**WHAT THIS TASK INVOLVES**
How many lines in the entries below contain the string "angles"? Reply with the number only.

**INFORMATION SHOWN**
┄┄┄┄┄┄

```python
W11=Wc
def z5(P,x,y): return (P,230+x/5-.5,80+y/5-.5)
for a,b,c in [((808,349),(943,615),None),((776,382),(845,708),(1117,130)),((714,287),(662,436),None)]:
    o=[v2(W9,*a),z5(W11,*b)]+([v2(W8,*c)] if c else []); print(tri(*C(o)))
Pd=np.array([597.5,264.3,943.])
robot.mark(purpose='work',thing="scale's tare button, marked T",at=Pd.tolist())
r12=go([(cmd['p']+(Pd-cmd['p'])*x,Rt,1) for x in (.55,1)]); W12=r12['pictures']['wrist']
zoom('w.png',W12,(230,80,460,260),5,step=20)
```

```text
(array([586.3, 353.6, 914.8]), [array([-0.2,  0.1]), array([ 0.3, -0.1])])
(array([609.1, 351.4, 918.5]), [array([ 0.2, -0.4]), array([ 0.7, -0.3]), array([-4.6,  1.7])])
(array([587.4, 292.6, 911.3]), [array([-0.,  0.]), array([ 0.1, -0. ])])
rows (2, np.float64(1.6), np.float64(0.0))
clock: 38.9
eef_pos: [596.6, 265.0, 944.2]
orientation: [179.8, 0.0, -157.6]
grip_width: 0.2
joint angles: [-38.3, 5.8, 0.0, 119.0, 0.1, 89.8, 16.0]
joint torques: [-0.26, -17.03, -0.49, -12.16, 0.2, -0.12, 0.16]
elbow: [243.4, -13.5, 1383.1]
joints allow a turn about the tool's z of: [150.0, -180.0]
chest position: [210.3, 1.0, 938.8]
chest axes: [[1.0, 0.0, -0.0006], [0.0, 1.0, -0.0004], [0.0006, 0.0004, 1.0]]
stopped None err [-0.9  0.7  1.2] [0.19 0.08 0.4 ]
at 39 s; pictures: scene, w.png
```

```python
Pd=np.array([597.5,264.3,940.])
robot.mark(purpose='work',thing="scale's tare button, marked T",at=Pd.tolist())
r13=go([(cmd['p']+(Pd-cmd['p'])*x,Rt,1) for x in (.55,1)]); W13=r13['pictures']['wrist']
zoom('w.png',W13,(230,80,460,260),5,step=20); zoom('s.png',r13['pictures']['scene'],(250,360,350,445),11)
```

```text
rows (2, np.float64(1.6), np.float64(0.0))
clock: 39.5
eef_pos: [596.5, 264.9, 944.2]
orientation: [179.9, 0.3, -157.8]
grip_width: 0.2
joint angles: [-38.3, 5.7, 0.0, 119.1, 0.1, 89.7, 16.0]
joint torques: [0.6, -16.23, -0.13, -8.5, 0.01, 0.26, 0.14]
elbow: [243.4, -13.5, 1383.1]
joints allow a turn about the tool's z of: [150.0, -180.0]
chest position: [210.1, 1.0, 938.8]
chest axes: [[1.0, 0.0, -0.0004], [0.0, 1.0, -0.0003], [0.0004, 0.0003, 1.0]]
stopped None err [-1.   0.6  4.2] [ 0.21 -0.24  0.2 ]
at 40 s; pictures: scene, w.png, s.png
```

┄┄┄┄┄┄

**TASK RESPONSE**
2